Posted by: Angie in PA | Nov 12, 2009 9:55:01 AM
JJJ
Things take time learn to have Patience It took Bush 8 years to wreck havoc on this country at least give this President some time like I said its not perfect but things are better or getting better then what they were!
Posted by: Angie in PA | Nov 12, 2009 10:00:31 AM
I went on a diet to lose or not gain 50lbs and I gained 5lbs. but I think i'm successful. angie, we spent 800 billion dollars that he pushed through and we have gone down ever since. good luck with that hopey changey thing.
Posted by: JJJ | Nov 12, 2009 10:01:26 AM
Reid wants to raise our payroll taxes to pay for health care??? I thought this was a plan that paid for its self??? These guys are liars. Cant we impeach some of these people? Oh no we cant. they control it all. I am tired of being taxed. Next we will be taxed for each flush of the toilet.
Posted by: Jim Rod | Nov 12, 2009 10:01:40 AM
angie ; mortgage applications are the lowest in 9 years. good luck with that hopey changey thing
Posted by: JJJ | Nov 12, 2009 10:05:14 AM
JJJ
Do you know what could of happen if we didnt have the Stimulus? how can you say we have gone down? have you seen the stock market latley? And slowly Unemployment is coming down, Home sales are on the rise like I said its not perfect but there are some good signs.

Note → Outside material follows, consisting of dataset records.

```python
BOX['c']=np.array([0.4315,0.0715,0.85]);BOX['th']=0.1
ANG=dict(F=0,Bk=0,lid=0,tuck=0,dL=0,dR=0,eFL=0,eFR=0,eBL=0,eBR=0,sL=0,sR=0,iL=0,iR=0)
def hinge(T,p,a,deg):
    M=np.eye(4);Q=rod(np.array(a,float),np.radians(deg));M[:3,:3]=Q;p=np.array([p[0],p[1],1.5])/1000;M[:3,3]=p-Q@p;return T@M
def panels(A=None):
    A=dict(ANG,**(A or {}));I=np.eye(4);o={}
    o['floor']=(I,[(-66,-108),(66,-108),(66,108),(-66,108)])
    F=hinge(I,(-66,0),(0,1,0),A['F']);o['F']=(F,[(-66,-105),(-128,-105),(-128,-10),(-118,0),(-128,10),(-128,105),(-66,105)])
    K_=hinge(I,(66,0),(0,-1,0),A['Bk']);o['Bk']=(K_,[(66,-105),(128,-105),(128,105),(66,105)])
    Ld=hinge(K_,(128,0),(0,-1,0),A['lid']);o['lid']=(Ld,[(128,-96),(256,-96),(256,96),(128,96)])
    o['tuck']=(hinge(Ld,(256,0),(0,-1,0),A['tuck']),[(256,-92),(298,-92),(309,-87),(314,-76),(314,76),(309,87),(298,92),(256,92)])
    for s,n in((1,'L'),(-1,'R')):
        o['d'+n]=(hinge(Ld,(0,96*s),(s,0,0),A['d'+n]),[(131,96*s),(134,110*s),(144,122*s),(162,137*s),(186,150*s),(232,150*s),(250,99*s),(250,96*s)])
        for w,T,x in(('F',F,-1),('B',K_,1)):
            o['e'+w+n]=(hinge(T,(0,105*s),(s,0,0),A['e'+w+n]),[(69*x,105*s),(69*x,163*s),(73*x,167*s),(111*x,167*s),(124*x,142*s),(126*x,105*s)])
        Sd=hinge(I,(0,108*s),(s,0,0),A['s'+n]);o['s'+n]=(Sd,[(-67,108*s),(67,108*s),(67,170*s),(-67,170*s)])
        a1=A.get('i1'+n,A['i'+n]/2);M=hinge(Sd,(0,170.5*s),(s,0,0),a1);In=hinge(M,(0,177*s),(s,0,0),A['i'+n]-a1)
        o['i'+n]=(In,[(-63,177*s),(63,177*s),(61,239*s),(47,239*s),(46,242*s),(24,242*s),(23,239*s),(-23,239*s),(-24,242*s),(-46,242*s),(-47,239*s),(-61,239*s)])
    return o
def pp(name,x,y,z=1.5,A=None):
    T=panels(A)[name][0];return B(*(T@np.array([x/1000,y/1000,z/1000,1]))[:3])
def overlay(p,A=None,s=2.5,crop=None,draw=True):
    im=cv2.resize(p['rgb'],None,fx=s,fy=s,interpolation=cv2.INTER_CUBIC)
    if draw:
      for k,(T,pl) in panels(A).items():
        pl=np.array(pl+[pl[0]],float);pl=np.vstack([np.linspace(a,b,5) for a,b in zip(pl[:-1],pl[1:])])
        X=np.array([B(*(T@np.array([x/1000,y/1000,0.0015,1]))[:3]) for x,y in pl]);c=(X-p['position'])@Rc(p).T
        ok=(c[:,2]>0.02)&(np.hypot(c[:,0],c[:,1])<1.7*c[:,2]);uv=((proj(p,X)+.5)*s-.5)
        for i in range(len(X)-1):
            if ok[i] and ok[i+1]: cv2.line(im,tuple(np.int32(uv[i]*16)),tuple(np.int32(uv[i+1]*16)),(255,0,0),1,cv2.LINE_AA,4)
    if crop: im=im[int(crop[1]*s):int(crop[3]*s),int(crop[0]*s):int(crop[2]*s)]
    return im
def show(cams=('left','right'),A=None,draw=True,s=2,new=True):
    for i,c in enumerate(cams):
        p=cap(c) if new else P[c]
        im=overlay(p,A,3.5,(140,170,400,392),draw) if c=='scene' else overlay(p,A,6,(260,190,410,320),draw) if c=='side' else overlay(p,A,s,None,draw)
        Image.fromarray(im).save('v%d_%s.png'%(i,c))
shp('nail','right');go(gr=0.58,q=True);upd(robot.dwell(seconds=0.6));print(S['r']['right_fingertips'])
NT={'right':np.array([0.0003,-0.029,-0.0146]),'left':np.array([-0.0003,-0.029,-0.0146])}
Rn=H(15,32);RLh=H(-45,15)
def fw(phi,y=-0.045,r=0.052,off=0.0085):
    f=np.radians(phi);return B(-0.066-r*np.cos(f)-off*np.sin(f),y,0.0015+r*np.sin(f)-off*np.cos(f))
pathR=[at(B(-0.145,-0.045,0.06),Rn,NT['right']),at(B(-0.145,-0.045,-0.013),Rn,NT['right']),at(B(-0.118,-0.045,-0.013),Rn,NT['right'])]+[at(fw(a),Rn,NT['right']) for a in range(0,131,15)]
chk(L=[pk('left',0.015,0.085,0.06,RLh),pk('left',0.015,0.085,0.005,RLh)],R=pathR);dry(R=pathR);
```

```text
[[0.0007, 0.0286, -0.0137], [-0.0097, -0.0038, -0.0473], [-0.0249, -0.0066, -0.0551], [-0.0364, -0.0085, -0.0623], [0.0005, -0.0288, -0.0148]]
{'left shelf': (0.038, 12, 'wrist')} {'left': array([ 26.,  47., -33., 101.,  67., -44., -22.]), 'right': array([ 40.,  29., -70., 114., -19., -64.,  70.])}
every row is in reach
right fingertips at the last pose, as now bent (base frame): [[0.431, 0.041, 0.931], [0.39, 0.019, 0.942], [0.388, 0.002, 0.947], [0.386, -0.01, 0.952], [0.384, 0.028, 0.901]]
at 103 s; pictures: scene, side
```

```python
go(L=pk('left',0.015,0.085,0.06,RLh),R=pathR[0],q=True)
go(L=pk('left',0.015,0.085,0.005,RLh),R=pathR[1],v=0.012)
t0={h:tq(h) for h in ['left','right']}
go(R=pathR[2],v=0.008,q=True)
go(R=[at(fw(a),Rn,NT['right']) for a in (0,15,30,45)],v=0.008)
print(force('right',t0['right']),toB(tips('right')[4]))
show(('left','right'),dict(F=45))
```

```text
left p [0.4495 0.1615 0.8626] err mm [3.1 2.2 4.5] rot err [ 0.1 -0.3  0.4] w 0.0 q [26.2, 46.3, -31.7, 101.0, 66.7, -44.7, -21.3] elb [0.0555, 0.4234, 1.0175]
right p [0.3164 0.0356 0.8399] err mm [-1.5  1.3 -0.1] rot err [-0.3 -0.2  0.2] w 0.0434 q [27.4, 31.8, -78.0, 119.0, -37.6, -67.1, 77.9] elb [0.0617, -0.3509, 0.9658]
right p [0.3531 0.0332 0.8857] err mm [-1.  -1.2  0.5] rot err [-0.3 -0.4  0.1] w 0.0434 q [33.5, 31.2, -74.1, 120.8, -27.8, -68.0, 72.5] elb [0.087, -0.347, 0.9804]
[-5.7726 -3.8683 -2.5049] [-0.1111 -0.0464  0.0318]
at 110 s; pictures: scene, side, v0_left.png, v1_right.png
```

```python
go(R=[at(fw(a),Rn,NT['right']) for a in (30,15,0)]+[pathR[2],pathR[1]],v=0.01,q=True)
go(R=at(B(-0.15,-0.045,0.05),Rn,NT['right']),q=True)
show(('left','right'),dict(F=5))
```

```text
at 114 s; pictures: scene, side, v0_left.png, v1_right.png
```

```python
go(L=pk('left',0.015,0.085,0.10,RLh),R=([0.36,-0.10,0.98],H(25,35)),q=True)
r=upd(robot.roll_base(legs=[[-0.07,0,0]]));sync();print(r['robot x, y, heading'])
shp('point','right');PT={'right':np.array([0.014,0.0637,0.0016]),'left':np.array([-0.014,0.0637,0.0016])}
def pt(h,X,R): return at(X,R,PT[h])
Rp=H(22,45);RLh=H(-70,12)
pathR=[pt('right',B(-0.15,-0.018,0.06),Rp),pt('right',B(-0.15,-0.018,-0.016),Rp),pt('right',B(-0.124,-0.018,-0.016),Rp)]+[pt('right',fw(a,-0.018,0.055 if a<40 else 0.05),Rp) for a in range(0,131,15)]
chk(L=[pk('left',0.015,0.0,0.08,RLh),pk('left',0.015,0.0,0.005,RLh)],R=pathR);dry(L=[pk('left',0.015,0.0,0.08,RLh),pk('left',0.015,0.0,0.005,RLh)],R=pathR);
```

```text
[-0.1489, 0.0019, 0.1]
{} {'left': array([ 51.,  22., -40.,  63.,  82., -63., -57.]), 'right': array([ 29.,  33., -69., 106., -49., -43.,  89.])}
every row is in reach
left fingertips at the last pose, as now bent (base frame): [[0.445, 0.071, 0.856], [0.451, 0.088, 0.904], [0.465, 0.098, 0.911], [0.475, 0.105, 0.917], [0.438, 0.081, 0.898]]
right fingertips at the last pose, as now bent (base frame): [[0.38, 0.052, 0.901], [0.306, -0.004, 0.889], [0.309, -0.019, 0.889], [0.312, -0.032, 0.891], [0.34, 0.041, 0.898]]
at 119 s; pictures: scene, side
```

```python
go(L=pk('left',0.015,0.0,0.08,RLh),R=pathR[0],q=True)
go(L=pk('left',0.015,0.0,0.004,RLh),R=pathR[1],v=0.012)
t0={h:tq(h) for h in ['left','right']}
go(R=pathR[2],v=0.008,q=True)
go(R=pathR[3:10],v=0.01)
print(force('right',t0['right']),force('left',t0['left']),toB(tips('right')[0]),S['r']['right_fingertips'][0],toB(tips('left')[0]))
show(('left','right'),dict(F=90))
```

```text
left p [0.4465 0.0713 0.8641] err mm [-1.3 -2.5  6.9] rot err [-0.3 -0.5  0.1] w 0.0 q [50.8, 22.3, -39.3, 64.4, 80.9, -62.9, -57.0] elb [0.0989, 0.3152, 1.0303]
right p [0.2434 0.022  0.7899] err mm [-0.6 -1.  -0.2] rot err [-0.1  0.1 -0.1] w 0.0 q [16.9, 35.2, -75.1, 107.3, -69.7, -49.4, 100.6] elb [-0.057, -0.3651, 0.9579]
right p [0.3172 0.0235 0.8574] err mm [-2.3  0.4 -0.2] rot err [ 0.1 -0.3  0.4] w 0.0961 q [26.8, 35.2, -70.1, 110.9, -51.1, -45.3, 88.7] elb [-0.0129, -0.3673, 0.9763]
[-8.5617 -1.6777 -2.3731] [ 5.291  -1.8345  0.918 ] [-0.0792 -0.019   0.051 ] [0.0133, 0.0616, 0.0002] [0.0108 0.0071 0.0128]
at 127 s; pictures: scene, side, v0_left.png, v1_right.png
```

Posted by: Angie in PA | Nov 12, 2009 10:05:22 AM
one of the main reason stocks are up is because companies have higher profits becasue of all the layoffs and making the rest of the workers work harder.
Posted by: JJJ | Nov 12, 2009 10:08:17 AM
Lets see---
Bush and Cheney Waffled on Afghanistan- Let Bin Laden escape - and dithered as the Taliban regrouped --All the while they profiteering from their phony war for Corporate Profit in Iraq.Now all the Reich wing nut jobs can do is criticize Obama-While the Party of no(Who spent like drunken sailors under Bush) suddenly claim fiscal responsibility.Its twobad The GOP ran the Ship of State into economic collapse -- Theonly thing they want to spend money on is War and Tax cuts for the upper 3%. Obama they will criticize no matter which way he turns yet they accept no responsibility for the Current state of things--
--- GOP ---
Got Our Payola!!!
Posted by: brian | Nov 12, 2009 10:20:09 AM
One Week, Four Countries, - let's hope that the Air Force One will loose some of the President's baggage .... so he will get a fresh start at home. Otherwise, there are no reasons to go. Relationship with Asia is not a priority when we run 10.2% unemployment. Oh, well, he will give four more speeches like: "People of , we will not let you down!" The only intriguing question for the ABC will what Michelle will be wearing?